BAMC teams with regional medical centers to save man's life

By Elaine Sanchez, Brooke Army Medical CenterJanuary 31, 2014

BAMC teams with regional medical centers to save man's life
Air Force Lt. Col. (Dr.) Jeremy Cannon (right) and Dr. Jeremy Pamplin place a patient on extracorporeal membrane oxygenation, or ECMO, in September 2012, at the San Antonio Military Medical Center, Texas. ECMO is a heart-lung bypass system that circu... (Photo Credit: U.S. Army) VIEW ORIGINAL

JOINT BASE SAN ANTONIO-FORT SAM HOUSTON, Texas (Jan. 30, 2014) -- A specialized medical team from Brooke Army Medical Center teamed up with area hospitals recently in an overnight race to to save a man's life.
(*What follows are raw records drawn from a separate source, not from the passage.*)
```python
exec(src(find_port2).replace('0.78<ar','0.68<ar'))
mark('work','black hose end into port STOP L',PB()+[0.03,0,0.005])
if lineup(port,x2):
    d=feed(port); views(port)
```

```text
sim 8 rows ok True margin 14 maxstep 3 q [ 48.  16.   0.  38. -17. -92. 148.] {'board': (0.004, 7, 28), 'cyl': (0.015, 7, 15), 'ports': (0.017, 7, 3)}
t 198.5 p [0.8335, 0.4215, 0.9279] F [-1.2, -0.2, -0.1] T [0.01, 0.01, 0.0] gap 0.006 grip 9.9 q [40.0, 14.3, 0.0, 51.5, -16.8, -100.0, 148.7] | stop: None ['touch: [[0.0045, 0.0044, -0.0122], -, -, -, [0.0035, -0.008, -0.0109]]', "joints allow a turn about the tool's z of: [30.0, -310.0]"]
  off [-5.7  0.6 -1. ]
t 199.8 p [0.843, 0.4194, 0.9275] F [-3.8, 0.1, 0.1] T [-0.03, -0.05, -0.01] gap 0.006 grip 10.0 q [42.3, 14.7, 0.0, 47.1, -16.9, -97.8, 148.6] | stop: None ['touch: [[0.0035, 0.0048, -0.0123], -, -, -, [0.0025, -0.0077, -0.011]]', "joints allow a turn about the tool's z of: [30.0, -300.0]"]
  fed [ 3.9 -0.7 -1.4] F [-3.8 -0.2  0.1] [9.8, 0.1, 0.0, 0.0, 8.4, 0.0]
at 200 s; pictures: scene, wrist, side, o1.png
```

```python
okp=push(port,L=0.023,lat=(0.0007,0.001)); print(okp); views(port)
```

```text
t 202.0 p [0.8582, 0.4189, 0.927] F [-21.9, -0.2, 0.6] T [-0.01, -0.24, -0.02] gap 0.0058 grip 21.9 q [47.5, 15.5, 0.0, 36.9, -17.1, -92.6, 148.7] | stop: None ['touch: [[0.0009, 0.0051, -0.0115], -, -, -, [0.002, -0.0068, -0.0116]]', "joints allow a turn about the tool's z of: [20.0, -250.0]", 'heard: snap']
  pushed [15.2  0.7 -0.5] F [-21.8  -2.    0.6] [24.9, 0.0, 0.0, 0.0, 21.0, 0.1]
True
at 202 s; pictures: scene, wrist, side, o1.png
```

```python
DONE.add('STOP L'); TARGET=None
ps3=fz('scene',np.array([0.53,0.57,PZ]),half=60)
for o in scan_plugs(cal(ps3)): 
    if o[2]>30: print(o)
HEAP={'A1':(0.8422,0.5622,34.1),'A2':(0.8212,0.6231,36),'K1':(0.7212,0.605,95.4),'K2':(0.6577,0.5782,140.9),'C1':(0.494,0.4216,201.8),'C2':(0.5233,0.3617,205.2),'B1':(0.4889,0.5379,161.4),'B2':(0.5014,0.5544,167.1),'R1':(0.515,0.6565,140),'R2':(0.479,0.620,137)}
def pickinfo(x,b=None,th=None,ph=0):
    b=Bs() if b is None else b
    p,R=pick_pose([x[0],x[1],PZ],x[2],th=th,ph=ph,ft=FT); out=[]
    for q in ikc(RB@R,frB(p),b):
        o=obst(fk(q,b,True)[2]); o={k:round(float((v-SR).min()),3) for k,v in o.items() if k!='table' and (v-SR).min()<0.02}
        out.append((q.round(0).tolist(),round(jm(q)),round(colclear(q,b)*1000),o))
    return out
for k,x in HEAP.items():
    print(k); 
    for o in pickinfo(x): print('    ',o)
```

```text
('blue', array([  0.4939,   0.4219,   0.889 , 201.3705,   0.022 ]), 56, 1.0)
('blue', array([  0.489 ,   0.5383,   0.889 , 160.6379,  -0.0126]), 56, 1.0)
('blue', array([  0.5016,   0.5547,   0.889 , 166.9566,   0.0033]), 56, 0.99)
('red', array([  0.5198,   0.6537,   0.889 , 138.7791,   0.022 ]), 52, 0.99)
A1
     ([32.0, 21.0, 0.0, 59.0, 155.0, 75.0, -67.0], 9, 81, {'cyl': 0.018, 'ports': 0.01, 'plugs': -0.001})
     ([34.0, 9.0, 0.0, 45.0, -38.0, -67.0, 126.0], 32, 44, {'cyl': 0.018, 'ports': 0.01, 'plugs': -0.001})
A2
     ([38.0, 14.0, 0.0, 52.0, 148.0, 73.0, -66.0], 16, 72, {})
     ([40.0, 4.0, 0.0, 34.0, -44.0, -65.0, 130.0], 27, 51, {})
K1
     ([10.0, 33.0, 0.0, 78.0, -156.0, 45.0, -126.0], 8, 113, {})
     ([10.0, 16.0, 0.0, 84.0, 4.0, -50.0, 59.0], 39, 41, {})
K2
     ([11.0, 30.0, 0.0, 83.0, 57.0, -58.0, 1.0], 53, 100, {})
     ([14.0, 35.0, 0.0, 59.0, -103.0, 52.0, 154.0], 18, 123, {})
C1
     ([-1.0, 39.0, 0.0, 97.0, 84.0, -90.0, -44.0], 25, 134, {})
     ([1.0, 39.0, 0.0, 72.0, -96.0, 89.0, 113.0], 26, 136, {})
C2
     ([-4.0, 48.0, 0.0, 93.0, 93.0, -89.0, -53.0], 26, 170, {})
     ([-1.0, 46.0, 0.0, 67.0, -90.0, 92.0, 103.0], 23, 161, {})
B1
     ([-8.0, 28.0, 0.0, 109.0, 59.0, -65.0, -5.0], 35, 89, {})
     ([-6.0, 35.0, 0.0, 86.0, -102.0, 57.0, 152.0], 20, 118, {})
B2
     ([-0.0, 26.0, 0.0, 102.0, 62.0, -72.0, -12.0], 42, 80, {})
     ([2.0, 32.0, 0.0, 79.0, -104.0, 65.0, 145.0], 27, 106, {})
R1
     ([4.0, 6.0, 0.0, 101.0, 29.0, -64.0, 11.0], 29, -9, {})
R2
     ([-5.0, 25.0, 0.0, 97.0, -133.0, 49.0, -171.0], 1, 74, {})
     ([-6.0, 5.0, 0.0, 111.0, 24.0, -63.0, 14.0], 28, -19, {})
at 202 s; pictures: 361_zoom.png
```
Using a heart-lung bypass machine called ECMO, the team stabilized and transported the patient from Austin to Houston, saving the patient's life and marking a first for Brooke Army Medical Center, known as BAMC.

"This is the first time we've done an adult ECMO transfer out in the community," said Lt. Col. (Dr.) Jeremy Cannon, trauma chief at San Antonio Military Medical Center. "This is a true success story and a tremendous team effort."

Earlier this month, the patient suffered severe cardiac failure and was rushed to University Medical Center Brackenridge in Austin. With other interventions failing, his doctors felt this critically ill patient needed ECMO to survive.

ECMO, which stands for extracorporeal membrane oxygenation, is a heart-lung bypass system that circulates blood through an external artificial lung, oxygenates it, then delivers it back into the bloodstream. It does the job of the patient's heart and lungs and gives them time to respond to treatments and heal, Cannon explained.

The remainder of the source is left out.